I notice that King Rat is coming back on the TCM schedule this afternoon at 3:00 PM (for some reason, I thought it was on tomorrow), so I hastily watched it last night to do a full-length post on it.
The time is early 1945 in the Changi POW camp in Malaya, which at the time was still held by Japan. Obviously, we know that the war is going to be over in a few months, but there's no way anybody in the movie could have known that. The Japanese are stereotypically harsh in their treatment of the prisoners, leading to all sorts of illnesses and near-starvation. The men have to survive any way they know how.

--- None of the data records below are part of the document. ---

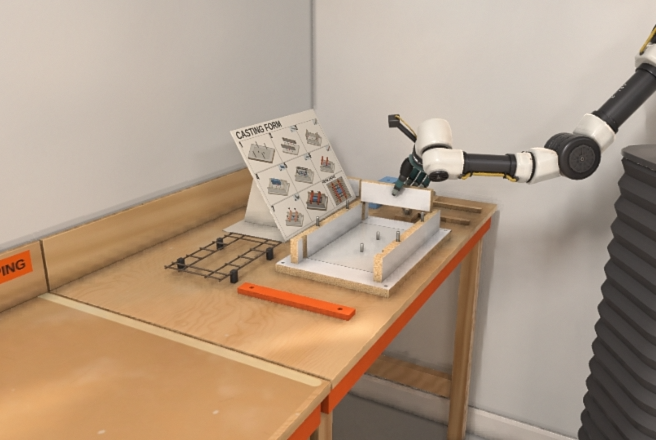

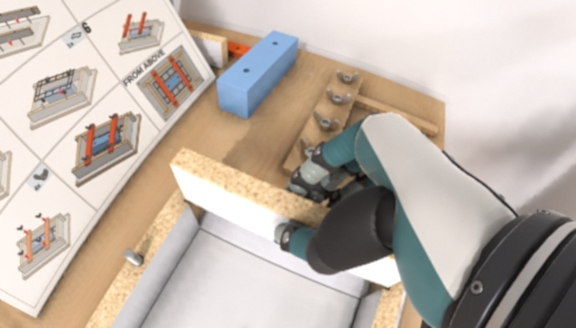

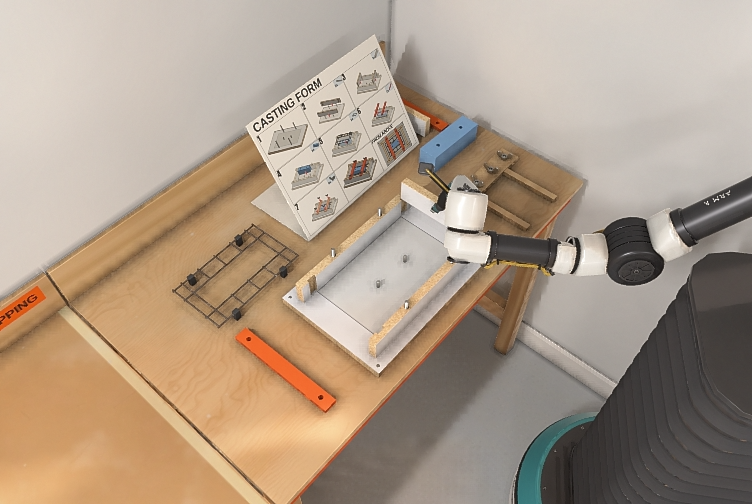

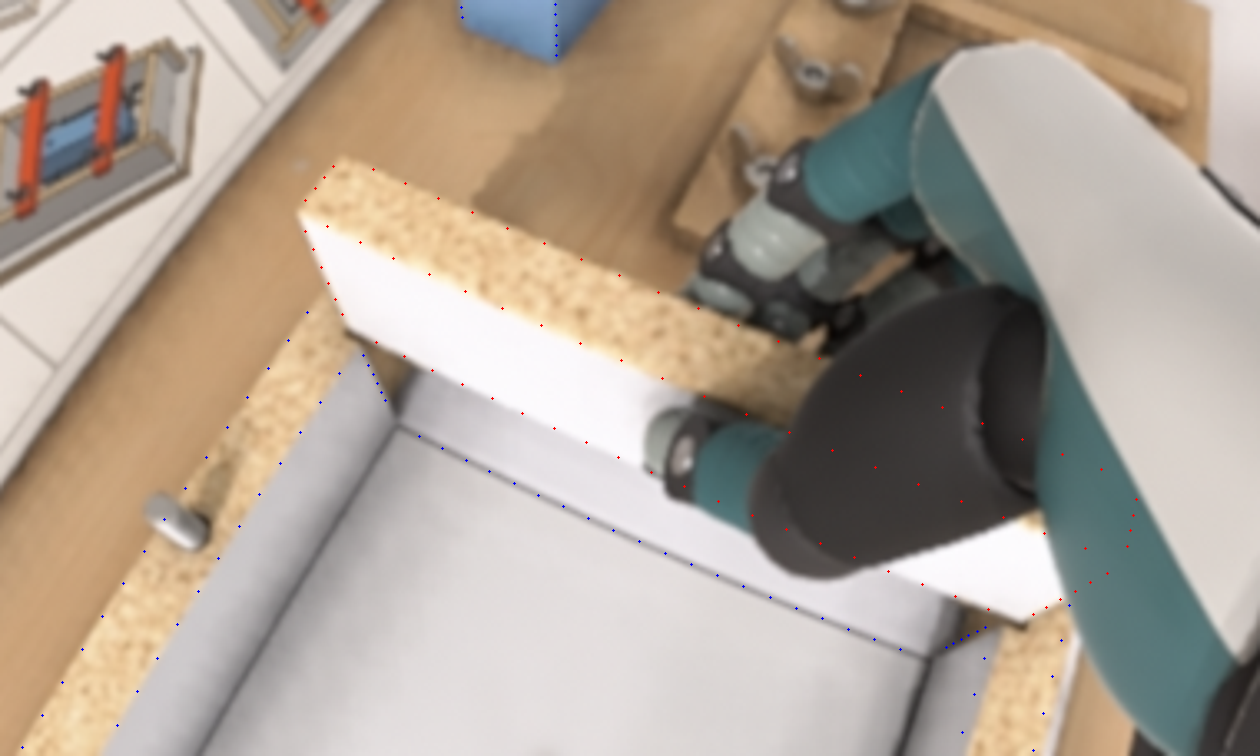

For American Corporal King (George Segal), that means becoming a hustler in the business sense, running all sorts of schemes to make money and influence and use that with the camp guards in exchange for the goods necessary to survive. Other people raise chickens (where they get the feed from is left unmentioned), and one guy even has a dog. Meanwhile, since Malaya had been a British colony before the Japanese invasion, much of the camp's population is either British or Australian. Much like the Alec Guinness character in Bridge on the River Kwai, they try to keep stiff British discipline, under provost (roughly a chief of military police) Grey (Tom Courtenay).
The two sides come into constant conflict along with a bunch of other smaller conflicts; King is able to win British soldier Marlowe (James Fox) to his side as Marlowe can speak Malay and translate. But Marlowe suffers an accident that leaves him with a gangrenous arm and dangerous surgery that might kill him.
King Rat is an interesting movie with good performances, although I have to admit I found myself not giving it quite as high a rating as many of the IMDb reviewers give it. Not that it's a bad movie by any means; it's more that I felt it dragged at times and that there was a whole lot of nothing going on at certain points. I also felt the main conflict wasn't resolved all that well.
Still, King Rat is definitely worth a watch. It's sadly out of print on DVD, although for those who can do streaming it's currently on Amazon streaming.